Ainsi, ma découverte empirique de cette vacuité, à la fois interne et externe, la compréhension que tout est dépourvu d’essence propre indépendante, mais aussi que la seule chose permanente c’est l’impermanence, tout cela m’apporte (dans l’expérience, car j’avais beau intellectualiser la chose, tant que je ne la vivais pas, elle était source d’angoisse et de questionnements sans fin) paradoxalement un véritable, profond état de quiétude intellectuelle, voire la décroissance de l’activité cérébrale, en cela, un véritable lâcher prise, et donc la paix et la tranquillité.

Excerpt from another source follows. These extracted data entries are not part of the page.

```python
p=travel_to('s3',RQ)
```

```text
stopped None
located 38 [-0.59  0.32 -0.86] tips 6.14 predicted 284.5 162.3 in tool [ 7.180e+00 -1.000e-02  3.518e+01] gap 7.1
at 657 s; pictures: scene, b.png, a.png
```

Qu’il est bon de se dire et de « s’avoir » au plus profond de soi, d’être convaincue que même si je n’agis pas, le tout auquel j’appartiens s’occupe de tout. Qu’il est tendre et rassurant, une fois la barrière de l’orgueil (péniblement, ponctuellement, mais assurément) tombée, d’être pleinement consciente que je n’ai pas d’essence propre et que mon idiosyncrasie, si chère à mon ego et mes personnages, n’est qu’une vue de l’intellect, de ce mental toujours insatisfait, de ce faux self qui veut faire croire que c’est dans la douleur que la vie se réalise... Quel soulagement de ne plus avoir à sortir ou entrer dans la norme, dans la masse, à ne plus justifier aucune de mes actions ni pensées, car elles ne sont qu’une invention. Avoir compris que rien n’a d’essence propre fait que ma petite (ou grande, selon mon taux d’estime égotique orgueilleux) existence n’a pas d’essence propre, dont je serais en charge. Je suis simplement interconnectée, fatalement liée au Tout, à tout ce qui m’entoure et me constitue, c’est là que je remercie la linguistique et l’étymologie du nom « humain », qui signifie issu de la Terre.

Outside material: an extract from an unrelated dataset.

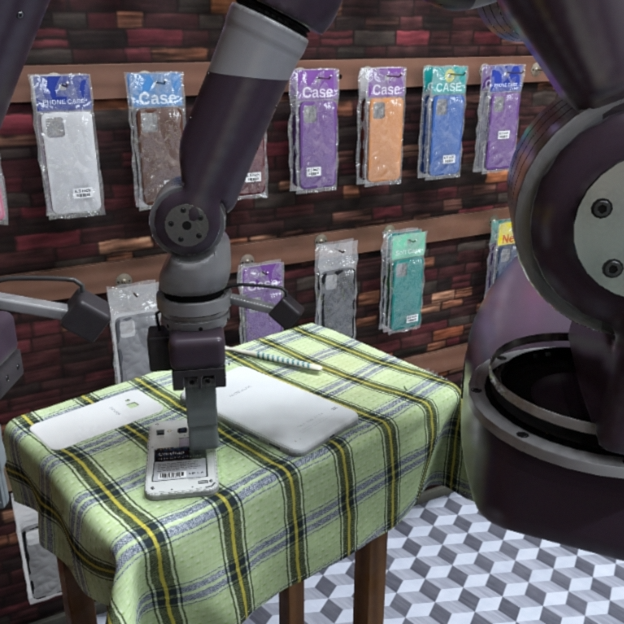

Cette conscience des choses, est fondamentalement pacifique, elle regroupe tout ce en quoi j’accordais mes croyances auparavant, mais sans en avoir de preuve manifeste : elle est bienveillante, écologique et salvatrice. En effet une fois le Śūnyatā compris, on ne peut plus souhaiter ni faire le mal ou le bien, à qui que ce soit ou quoique ce soit, sans connaître l’impact que ça aura sur soi et sur le reste (ce qui n’empêche en rien de faire ce fameux mal ou bien !), car contrairement aux belles paroles qui disent sensiblement la même chose, mais dont je n’expérimentais pas vraiment le propos, il semble désormais évident que tout résonne partout. Je comprends ainsi mieux l’impact de mes pensées, de celles des autres, idem pour les actes... Cela n’est pour autant - et c’est important de le préciser - ni une invitation, une injonction ou une incitation à ne faire que le bien pour ne pas souffrir et ne pas faire de mal... Rappelons-nous que le Bien n’existe qu’en vertu du Mal (vice versa).
Tout argumentation et argumentaire est vain dans ce (nouveau, pour moi) monde. N’est ce pas là le véritable Chemin de la Liberté ?! Celui de la Contemplation de la Vacuité.